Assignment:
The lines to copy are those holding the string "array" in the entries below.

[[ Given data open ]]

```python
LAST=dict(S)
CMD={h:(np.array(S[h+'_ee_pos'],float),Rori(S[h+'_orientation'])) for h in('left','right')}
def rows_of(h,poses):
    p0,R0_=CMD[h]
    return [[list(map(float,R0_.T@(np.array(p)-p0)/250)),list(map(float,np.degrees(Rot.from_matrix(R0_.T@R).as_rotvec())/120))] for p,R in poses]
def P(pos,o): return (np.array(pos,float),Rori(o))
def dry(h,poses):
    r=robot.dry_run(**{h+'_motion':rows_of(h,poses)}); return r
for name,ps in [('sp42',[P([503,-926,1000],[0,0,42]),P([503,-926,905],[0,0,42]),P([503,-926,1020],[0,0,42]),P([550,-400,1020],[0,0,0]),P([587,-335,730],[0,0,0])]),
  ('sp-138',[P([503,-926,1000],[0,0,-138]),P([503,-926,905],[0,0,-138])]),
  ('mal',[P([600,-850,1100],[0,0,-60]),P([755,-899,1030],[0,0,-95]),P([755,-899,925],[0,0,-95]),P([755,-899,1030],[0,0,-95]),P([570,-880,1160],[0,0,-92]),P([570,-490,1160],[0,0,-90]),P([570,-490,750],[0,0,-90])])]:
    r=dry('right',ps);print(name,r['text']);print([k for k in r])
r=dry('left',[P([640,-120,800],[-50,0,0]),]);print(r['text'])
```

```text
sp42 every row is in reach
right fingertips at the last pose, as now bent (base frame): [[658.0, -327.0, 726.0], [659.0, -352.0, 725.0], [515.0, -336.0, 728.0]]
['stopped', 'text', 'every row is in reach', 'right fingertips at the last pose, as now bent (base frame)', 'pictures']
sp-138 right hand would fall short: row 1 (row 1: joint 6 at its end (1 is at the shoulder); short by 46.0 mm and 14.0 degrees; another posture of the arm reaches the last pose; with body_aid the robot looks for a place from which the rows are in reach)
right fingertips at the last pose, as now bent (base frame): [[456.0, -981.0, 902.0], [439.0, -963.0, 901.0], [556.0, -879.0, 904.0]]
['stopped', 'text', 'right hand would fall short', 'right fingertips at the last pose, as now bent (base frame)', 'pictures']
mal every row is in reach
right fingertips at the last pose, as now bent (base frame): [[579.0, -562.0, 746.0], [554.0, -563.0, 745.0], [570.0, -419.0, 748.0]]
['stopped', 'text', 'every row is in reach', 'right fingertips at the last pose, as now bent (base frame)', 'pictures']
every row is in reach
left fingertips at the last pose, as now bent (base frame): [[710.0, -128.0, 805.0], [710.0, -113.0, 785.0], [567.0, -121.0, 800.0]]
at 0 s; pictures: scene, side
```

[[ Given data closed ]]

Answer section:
CMD={h:(np.array(S[h+'_ee_pos'],float),Rori(S[h+'_orientation'])) for h in('left','right')}
    return [[list(map(float,R0_.T@(np.array(p)-p0)/250)),list(map(float,np.degrees(Rot.from_matrix(R0_.T@R).as_rotvec())/120))] for p,R in poses]
def P(pos,o): return (np.array(pos,float),Rori(o))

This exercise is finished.